ComCiência – Além dessas inquietações que a literatura fantástica aponta, ela também estava de alguma forma antecipando questões que viriam a ser problematizadas pela psicanálise no século XX, tais como sonhos, delírios, a loucura, o duplo da nossa personalidade, como o personagem Mr. Hyde, de Stevenson, que é o monstro que há dentro do Dr. Jekyll e que se revela quando ele toma uma droga...
Garate
– O monstro que nos habita... Sim, sem dúvida. Há uma vertente teórica que considera precisamente que o momento alto da literatura fantástica, isto é, o século XIX, indaga pelo viés da fantasia e da ficção literária uma série de questões, de problemas, que a erupção da teoria psicanalítica no século XX vai equacionar sob a forma de uma teoria. E que comportaria, de algum modo, a morte da literatura fantástica na sua versão clássico-moderna. Porque a psicanálise se via “matando a charada” em termos teóricos, desvelando o mistério, num certo sentido, o que faria com que essa espécie de máquina ficcional não pudesse continuar operando, pelo menos com o mesmo estatuto que operou no século XIX. De fato, se tomarmos textos de Freud como o intitulado “O estranho”, em português, cuja tradução literal do título original seria “O infamiliar”, perceberíamos com facilidade que o repertório de temas que ele examina, partindo precisamente de Hoffmann, do conto “O homem de areia”, da literatura fantástica, para tentar pensar uma série de processos psíquicos, é idêntico a um repertório temático muito caro à literatura fantástica do século XIX. Sem dúvida, o objeto privilegiado de indagação é o homem e o monstro ou os monstros que nos habitam.

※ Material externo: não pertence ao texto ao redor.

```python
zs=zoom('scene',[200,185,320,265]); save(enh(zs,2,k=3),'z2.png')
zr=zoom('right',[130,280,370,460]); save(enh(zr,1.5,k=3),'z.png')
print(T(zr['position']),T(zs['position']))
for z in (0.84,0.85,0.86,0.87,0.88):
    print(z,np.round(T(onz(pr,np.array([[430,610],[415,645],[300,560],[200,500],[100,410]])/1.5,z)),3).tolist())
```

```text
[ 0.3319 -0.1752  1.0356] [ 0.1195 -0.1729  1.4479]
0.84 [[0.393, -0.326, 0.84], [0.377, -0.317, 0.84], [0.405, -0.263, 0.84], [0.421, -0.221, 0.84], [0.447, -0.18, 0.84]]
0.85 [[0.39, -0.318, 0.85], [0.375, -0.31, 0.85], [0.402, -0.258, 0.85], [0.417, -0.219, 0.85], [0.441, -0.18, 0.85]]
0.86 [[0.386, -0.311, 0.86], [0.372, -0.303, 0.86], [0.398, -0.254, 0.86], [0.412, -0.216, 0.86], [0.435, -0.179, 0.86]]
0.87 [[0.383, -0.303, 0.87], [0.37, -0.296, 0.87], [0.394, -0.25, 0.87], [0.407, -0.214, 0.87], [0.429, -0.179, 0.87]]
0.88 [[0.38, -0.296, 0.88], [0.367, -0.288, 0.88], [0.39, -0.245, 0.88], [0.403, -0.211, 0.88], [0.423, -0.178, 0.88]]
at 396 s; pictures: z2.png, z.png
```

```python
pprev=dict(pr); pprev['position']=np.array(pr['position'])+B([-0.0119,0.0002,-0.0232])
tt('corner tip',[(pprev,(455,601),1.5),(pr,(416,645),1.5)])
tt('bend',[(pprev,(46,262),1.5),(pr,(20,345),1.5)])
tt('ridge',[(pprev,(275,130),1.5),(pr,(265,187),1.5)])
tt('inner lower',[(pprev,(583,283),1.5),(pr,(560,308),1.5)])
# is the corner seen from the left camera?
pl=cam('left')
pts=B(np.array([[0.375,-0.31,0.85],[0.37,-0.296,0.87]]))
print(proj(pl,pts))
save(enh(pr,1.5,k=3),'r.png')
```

ComCiência – A senhora diz que isso seria a morte da literatura fantástica clássica. E como autores do século XX, como Borges, lidaram com isso?
Garate
– Para muitos, a morte do fantástico – considerado fantástico clássico – que vai até o final do século XIX, não comporta a morte da máquina ficcional, e haveria uma espécie de inflexão que faz com que no século XX, de algum modo, uma série de escritores que abdicam de convenções de representação realista, entendidas à maneira do século XIX, tão diversos quanto Kafka, Borges ou Cortázar, sejam considerados por alguns teóricos como neo-fantásticos. O que supostamente estaria em jogo nesse neo-fantástico? Eu acho que foi Sartre o primeiro a dizer: “O fantástico, por excelência, somos nós”. Toda ficção borgeana pode ser lida um pouco sob este signo. Na verdade, o que há de mais fantástico não são os monstros, são os sistemas simbólicos criados pelo homem para tentar contornar o que é incontornável: o real. Portanto, alguém como Borges vai dar o tratamento de aparato fantástico a algo capital, fundamental que permita que existamos, que é a linguagem. É o aparato mais fantástico que existe, a máquina mais fantástica que já foi criada. E quando digo a linguagem, estou falando de uma espécie de aparato de base que possibilita a criação de toda uma série de aparatos secundários. A célebre frase de Borges: “A metafísica é um ramo da literatura fantástica”. Isto é, a idéia de dar um tratamento precisamente fantasista tanto à tradição metafísica quanto à tradição teológica, quanto à memória, e aos processos que estão envolvidos na memória. Essas teias da constituição simbólica da linguagem. É um modo de inverter a lógica. Se no fantástico do XIX os objetos fantásticos estavam fora – eles eram sem dúvida uma projeção do sujeito, mas estavam fora –, se manifestavam como uma exterioridade, o século XX, de algum modo vai inverter o texto, e o que vai mostrar é que o mais fantástico está dentro de nós e já não apenas na dimensão inconsciente, como é concebida a partir da teoria psicanalítica. Mas também, e talvez sobretudo, na dimensão consciente e na dimensão do que seriam os nossos dispositivos de base para conhecimento e apreensão do mundo. Podemos dizer que não é que o fantástico desapareça, ele se generaliza. De algum modo, tudo passa a ser fantástico, não no sentido mais literal, mas no sentido de comportar uma espécie de hiato em relação à realidade e de ser inverificável, de incitar sempre essa espécie de possibilidade de uma relação de correspondência ou concordância com o exterior. Tudo seria fabulação fantástica, em sentido um pouco amplo.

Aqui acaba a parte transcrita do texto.